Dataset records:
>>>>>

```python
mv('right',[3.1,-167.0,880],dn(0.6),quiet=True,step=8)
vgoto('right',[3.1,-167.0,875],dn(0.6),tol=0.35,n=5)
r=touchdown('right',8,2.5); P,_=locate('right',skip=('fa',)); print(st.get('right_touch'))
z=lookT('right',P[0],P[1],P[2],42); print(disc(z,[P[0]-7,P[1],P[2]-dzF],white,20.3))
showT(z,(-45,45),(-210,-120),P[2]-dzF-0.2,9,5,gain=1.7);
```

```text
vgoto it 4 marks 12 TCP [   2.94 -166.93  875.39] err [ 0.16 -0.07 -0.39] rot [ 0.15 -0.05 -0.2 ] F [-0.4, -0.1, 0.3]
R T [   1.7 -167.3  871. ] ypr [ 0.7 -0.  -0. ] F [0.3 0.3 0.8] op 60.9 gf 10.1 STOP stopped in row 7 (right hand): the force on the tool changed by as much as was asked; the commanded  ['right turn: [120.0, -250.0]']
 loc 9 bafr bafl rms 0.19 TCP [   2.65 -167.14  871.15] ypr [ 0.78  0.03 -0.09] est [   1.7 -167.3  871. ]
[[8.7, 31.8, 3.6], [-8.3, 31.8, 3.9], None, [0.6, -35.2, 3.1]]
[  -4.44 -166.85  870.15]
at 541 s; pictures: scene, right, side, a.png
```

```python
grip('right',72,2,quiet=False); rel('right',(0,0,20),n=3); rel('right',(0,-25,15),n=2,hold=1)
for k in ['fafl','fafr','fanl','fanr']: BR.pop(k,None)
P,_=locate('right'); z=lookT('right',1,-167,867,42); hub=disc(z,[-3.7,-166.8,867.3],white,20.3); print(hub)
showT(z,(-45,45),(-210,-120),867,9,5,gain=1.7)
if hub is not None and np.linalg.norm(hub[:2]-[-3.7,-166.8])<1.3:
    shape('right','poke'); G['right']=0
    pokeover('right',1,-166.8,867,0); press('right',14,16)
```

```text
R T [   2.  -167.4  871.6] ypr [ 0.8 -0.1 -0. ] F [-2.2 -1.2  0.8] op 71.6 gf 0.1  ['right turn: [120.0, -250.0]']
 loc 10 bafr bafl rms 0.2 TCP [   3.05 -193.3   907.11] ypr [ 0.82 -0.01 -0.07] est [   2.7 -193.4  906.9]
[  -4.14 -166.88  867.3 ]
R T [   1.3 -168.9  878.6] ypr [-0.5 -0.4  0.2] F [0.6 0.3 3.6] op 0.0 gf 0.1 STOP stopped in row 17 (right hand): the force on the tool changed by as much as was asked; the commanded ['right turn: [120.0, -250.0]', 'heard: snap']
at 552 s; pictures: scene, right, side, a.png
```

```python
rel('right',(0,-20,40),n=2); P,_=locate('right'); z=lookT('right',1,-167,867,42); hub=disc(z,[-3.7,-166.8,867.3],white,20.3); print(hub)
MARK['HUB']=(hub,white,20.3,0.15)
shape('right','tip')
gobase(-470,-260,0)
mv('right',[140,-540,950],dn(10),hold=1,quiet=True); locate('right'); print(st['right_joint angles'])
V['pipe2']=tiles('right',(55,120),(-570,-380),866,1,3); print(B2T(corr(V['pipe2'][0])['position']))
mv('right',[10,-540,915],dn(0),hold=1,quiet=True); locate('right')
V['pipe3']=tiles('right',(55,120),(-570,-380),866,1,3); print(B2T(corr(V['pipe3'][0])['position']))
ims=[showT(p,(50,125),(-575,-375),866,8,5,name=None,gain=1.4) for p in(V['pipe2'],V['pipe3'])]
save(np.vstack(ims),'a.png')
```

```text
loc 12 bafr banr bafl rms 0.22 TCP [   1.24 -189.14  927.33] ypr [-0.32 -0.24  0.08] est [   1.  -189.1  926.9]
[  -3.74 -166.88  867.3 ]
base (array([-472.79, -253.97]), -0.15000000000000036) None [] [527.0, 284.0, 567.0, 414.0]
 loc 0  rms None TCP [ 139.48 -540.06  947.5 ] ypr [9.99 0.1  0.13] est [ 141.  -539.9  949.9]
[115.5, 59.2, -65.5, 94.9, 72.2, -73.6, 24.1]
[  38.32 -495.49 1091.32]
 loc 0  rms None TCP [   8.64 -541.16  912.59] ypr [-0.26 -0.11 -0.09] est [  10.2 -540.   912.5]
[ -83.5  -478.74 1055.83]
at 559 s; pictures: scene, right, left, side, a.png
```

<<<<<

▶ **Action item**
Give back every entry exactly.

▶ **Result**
```python
mv('right',[3.1,-167.0,880],dn(0.6),quiet=True,step=8)
vgoto('right',[3.1,-167.0,875],dn(0.6),tol=0.35,n=5)
r=touchdown('right',8,2.5); P,_=locate('right',skip=('fa',)); print(st.get('right_touch'))
z=lookT('right',P[0],P[1],P[2],42); print(disc(z,[P[0]-7,P[1],P[2]-dzF],white,20.3))
showT(z,(-45,45),(-210,-120),P[2]-dzF-0.2,9,5,gain=1.7);
```

```text
vgoto it 4 marks 12 TCP [   2.94 -166.93  875.39] err [ 0.16 -0.07 -0.39] rot [ 0.15 -0.05 -0.2 ] F [-0.4, -0.1, 0.3]
R T [   1.7 -167.3  871. ] ypr [ 0.7 -0.  -0. ] F [0.3 0.3 0.8] op 60.9 gf 10.1 STOP stopped in row 7 (right hand): the force on the tool changed by as much as was asked; the commanded  ['right turn: [120.0, -250.0]']
 loc 9 bafr bafl rms 0.19 TCP [   2.65 -167.14  871.15] ypr [ 0.78  0.03 -0.09] est [   1.7 -167.3  871. ]
[[8.7, 31.8, 3.6], [-8.3, 31.8, 3.9], None, [0.6, -35.2, 3.1]]
[  -4.44 -166.85  870.15]
at 541 s; pictures: scene, right, side, a.png
```

```python
grip('right',72,2,quiet=False); rel('right',(0,0,20),n=3); rel('right',(0,-25,15),n=2,hold=1)
for k in ['fafl','fafr','fanl','fanr']: BR.pop(k,None)
P,_=locate('right'); z=lookT('right',1,-167,867,42); hub=disc(z,[-3.7,-166.8,867.3],white,20.3); print(hub)
showT(z,(-45,45),(-210,-120),867,9,5,gain=1.7)
if hub is not None and np.linalg.norm(hub[:2]-[-3.7,-166.8])<1.3:
    shape('right','poke'); G['right']=0
    pokeover('right',1,-166.8,867,0); press('right',14,16)
```

```text
R T [   2.  -167.4  871.6] ypr [ 0.8 -0.1 -0. ] F [-2.2 -1.2  0.8] op 71.6 gf 0.1  ['right turn: [120.0, -250.0]']
 loc 10 bafr bafl rms 0.2 TCP [   3.05 -193.3   907.11] ypr [ 0.82 -0.01 -0.07] est [   2.7 -193.4  906.9]
[  -4.14 -166.88  867.3 ]
R T [   1.3 -168.9  878.6] ypr [-0.5 -0.4  0.2] F [0.6 0.3 3.6] op 0.0 gf 0.1 STOP stopped in row 17 (right hand): the force on the tool changed by as much as was asked; the commanded ['right turn: [120.0, -250.0]', 'heard: snap']
at 552 s; pictures: scene, right, side, a.png
```

```python
rel('right',(0,-20,40),n=2); P,_=locate('right'); z=lookT('right',1,-167,867,42); hub=disc(z,[-3.7,-166.8,867.3],white,20.3); print(hub)
MARK['HUB']=(hub,white,20.3,0.15)
shape('right','tip')
gobase(-470,-260,0)
mv('right',[140,-540,950],dn(10),hold=1,quiet=True); locate('right'); print(st['right_joint angles'])
V['pipe2']=tiles('right',(55,120),(-570,-380),866,1,3); print(B2T(corr(V['pipe2'][0])['position']))
mv('right',[10,-540,915],dn(0),hold=1,quiet=True); locate('right')
V['pipe3']=tiles('right',(55,120),(-570,-380),866,1,3); print(B2T(corr(V['pipe3'][0])['position']))
ims=[showT(p,(50,125),(-575,-375),866,8,5,name=None,gain=1.4) for p in(V['pipe2'],V['pipe3'])]
save(np.vstack(ims),'a.png')
```

```text
loc 12 bafr banr bafl rms 0.22 TCP [   1.24 -189.14  927.33] ypr [-0.32 -0.24  0.08] est [   1.  -189.1  926.9]
[  -3.74 -166.88  867.3 ]
base (array([-472.79, -253.97]), -0.15000000000000036) None [] [527.0, 284.0, 567.0, 414.0]
 loc 0  rms None TCP [ 139.48 -540.06  947.5 ] ypr [9.99 0.1  0.13] est [ 141.  -539.9  949.9]
[115.5, 59.2, -65.5, 94.9, 72.2, -73.6, 24.1]
[  38.32 -495.49 1091.32]
 loc 0  rms None TCP [   8.64 -541.16  912.59] ypr [-0.26 -0.11 -0.09] est [  10.2 -540.   912.5]
[ -83.5  -478.74 1055.83]
at 559 s; pictures: scene, right, left, side, a.png
```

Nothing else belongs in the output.